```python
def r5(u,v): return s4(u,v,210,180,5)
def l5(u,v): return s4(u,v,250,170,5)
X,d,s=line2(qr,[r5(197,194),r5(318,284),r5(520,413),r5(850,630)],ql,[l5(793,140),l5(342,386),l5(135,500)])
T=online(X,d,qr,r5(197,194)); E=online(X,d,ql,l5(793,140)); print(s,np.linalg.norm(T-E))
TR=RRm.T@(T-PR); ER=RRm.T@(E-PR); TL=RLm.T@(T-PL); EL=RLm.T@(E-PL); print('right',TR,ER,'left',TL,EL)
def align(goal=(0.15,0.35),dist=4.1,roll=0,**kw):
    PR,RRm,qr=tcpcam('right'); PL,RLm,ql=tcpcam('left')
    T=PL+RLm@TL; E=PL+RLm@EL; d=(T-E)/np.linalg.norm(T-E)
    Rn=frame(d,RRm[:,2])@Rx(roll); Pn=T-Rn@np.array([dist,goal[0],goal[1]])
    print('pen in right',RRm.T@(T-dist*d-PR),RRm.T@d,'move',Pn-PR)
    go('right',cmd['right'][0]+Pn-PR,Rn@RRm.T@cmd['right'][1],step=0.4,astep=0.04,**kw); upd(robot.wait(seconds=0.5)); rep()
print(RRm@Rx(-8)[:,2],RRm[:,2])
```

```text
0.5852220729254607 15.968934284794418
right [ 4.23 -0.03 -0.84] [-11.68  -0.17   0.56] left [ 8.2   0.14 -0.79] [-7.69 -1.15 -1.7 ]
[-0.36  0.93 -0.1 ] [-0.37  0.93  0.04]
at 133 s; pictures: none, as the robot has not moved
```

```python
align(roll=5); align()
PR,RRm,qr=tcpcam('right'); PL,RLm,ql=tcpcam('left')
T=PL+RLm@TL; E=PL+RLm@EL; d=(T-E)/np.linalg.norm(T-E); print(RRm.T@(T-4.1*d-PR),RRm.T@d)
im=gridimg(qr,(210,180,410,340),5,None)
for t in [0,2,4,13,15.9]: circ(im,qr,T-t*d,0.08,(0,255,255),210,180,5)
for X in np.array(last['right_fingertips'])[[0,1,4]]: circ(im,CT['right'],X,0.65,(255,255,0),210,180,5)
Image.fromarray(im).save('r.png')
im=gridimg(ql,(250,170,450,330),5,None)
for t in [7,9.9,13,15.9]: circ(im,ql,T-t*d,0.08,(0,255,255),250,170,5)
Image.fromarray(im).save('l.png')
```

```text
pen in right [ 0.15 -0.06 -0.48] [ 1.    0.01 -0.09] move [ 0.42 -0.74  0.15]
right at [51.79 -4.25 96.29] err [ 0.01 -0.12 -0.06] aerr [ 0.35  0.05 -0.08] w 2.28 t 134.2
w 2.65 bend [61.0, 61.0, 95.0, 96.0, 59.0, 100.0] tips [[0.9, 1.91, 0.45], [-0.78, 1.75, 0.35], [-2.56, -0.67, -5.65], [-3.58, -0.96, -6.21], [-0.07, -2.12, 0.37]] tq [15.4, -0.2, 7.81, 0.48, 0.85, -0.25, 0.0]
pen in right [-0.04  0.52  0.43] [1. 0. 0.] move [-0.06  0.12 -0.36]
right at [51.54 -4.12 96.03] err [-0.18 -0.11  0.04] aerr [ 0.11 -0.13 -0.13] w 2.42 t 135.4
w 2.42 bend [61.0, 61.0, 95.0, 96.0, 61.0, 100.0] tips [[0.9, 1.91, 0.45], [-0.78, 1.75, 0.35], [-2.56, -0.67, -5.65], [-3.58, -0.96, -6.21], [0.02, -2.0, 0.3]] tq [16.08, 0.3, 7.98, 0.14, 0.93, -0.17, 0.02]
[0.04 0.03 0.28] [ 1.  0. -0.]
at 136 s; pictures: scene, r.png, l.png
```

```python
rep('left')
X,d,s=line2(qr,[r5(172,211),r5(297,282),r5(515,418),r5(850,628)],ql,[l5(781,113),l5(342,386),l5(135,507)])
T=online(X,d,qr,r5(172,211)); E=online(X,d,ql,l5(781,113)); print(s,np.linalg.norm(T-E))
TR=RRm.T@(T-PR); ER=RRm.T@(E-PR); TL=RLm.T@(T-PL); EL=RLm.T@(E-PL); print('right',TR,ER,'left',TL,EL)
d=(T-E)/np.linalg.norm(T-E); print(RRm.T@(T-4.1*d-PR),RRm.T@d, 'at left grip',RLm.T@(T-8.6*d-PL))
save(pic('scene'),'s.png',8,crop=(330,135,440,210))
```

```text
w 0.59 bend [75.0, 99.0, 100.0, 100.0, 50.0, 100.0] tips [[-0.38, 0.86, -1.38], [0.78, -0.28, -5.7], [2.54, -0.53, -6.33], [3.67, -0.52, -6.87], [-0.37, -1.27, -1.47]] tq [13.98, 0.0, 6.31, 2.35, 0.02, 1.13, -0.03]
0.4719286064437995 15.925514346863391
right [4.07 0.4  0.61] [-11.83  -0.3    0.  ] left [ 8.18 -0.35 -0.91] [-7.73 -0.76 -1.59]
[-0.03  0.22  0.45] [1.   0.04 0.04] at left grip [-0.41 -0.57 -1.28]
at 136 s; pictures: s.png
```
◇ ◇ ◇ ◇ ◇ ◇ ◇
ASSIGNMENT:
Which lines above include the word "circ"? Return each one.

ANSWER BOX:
for t in [0,2,4,13,15.9]: circ(im,qr,T-t*d,0.08,(0,255,255),210,180,5)
for X in np.array(last['right_fingertips'])[[0,1,4]]: circ(im,CT['right'],X,0.65,(255,255,0),210,180,5)
for t in [7,9.9,13,15.9]: circ(im,ql,T-t*d,0.08,(0,255,255),250,170,5)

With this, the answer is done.